Most of those sellers have followed a standard playbook - create a new account with hundreds of thousands of products, all listed at hard-to-believe prices (sometimes all products with the same price), and then hope to get as many sales with indicated 2-4 week shipping time before Amazon notices. This is an easily recognizable pattern and Amazon is making it harder to do the same thing - new sellers are going to be unable to list unlimited number of products the moment they join, and will instead have to prove themselves first.
New sellers now tend to get asked to provide: “utility bill with name and address visible, business license, If you have active listings, include copies of invoices, receipts, contracts or delivery orders from your supplier issued in the last 90 days.” This additional verification process makes it harder to keep creating new seller accounts.
Another common scam is asking customers to contact the seller outside of Amazon. By having a note in the seller name, description or product condition field the sellers get customers to email them directly, opening up all sorts of phishing possibilities. Amazon is monitoring seller names more agressively, and have recently also put a stop on the product condition field:
Condition notes are no longer accepted for new products
2 Feb 2017Effective 22 February 2017, the Condition Note attribute will be disabled for all new products. If you do have new products listed with condition notes, the condition notes will be removed from the offer listing page. You can still continue to use the Condition Note attribute for all other product conditions.

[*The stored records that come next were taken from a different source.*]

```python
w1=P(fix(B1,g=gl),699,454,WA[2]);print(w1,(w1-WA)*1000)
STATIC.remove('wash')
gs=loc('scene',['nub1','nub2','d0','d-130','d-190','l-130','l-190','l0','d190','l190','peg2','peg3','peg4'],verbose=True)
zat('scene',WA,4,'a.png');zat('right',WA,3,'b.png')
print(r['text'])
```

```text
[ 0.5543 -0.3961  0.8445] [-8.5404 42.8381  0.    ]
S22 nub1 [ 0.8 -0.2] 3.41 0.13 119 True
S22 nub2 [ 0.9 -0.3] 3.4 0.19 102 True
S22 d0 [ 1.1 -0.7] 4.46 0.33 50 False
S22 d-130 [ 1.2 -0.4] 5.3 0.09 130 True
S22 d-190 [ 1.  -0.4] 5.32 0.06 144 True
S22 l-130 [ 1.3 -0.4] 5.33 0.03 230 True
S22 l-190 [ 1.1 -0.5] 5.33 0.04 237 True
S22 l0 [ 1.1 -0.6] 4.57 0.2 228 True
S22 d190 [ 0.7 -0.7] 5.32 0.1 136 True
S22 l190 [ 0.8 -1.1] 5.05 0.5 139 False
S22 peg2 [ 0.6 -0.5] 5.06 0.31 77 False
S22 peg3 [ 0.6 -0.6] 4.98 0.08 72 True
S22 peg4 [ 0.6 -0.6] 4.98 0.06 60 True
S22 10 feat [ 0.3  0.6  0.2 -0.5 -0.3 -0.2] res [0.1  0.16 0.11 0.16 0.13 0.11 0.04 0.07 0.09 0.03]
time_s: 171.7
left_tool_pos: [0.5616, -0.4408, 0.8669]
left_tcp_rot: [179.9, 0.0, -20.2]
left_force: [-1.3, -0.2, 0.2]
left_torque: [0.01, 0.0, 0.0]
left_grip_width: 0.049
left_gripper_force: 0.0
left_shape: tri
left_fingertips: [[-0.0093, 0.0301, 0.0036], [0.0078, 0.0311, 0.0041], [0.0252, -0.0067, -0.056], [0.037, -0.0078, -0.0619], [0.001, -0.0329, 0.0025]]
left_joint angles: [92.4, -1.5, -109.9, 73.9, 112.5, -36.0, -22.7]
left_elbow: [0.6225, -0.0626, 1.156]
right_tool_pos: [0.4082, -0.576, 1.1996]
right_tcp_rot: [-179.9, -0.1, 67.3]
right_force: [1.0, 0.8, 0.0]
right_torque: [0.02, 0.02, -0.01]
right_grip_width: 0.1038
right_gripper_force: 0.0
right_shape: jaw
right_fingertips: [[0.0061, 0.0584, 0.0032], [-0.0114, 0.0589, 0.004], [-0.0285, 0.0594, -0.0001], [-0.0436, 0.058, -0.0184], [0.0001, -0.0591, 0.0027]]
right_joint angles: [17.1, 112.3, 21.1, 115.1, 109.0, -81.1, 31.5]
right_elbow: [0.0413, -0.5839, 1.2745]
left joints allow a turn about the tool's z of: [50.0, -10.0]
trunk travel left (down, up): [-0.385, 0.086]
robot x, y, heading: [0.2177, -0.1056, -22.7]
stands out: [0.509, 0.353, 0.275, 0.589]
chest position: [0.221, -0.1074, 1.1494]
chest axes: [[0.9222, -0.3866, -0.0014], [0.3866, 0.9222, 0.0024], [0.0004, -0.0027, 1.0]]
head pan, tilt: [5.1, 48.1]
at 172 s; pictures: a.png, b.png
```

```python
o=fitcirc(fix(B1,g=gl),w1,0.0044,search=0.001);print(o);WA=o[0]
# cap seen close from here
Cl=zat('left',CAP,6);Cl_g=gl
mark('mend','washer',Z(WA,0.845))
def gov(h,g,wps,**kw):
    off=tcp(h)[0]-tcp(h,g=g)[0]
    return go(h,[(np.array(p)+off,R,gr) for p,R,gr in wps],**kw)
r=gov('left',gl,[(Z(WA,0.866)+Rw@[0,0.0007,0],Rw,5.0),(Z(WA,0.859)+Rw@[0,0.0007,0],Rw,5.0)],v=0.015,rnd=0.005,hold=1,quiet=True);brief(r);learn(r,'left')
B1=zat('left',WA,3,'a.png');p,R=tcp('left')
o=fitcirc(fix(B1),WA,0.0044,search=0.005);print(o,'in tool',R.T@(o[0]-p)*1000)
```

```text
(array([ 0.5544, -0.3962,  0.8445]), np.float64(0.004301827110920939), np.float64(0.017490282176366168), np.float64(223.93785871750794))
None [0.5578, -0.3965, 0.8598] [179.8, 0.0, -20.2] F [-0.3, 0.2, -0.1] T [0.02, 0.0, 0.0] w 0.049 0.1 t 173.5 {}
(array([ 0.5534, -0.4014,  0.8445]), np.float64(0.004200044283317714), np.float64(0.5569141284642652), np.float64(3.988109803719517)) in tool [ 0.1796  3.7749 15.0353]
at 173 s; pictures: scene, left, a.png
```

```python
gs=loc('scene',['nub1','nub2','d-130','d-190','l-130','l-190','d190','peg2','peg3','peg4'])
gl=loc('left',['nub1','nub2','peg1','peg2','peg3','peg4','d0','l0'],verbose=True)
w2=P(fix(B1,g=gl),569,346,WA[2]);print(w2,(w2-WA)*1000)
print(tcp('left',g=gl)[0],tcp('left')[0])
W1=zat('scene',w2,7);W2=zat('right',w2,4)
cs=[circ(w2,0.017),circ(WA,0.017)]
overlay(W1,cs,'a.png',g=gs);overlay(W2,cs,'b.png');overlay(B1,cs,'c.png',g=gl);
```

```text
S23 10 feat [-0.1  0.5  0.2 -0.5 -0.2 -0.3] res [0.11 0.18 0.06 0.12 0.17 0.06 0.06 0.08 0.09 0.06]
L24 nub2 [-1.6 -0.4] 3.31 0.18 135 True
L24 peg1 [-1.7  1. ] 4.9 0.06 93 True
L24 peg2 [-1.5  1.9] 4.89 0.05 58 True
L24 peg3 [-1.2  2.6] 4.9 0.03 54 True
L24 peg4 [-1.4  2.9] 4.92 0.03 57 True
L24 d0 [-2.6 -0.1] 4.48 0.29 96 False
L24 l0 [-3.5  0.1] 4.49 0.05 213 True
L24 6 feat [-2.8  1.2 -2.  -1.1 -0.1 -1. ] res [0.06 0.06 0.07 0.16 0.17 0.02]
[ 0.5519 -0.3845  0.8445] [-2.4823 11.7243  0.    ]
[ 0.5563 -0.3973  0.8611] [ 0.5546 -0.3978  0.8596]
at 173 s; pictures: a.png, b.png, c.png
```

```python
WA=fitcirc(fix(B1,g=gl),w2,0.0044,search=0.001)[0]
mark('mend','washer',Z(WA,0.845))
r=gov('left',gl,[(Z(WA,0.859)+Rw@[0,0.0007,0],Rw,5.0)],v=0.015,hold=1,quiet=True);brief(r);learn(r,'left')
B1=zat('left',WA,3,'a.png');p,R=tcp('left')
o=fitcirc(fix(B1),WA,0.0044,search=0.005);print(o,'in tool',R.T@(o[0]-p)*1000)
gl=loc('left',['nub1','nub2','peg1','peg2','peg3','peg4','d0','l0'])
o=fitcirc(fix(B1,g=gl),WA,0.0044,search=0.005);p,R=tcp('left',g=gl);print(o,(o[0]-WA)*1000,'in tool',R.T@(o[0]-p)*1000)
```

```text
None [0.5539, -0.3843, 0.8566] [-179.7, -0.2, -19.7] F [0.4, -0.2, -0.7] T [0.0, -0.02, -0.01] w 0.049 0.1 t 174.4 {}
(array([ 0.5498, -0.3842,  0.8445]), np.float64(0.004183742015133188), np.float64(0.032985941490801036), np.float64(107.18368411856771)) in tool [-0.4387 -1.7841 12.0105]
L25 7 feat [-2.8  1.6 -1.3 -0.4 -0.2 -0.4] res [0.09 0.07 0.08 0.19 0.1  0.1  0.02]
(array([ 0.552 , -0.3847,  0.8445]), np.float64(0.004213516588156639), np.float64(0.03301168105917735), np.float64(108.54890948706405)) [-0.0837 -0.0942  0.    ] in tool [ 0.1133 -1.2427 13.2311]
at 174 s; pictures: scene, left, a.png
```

This is a very important issue to get under control because so far the best advice for customers has been - avoid new sellers. It’s very unlikely a brand new seller is able to get better pricing than existing sellers, so chances are it is a scam. Yet this makes it harder for legitimate new sellers to join the platform. Furthermore, more and more customers are learning not to trust sellers not offering Prime. So sellers doing their own fulfillment are going to have a harder time getting sales, even when they offer better price.
In the Why Amazon Buy Box Is Not the Lowest Price piece we wrote that Amazon has been solving this issue by giving the buy box to a seller they trust, ignoring the absolute lowest price ones if they weren’t sure about them. However many customers have been ignoring this and overriding it by picking the lowest price forget all buying advice. Thus we can foresee that there are going to be some Amazon.com website changes to better protect customers.
For Amazon this is an issue of managing customer experience, but for the marketplace as a whole it’s about controlling the chaos scam sellers bring. We’ve been monitoring this issue for a while now, and are delighted that it has improved lately.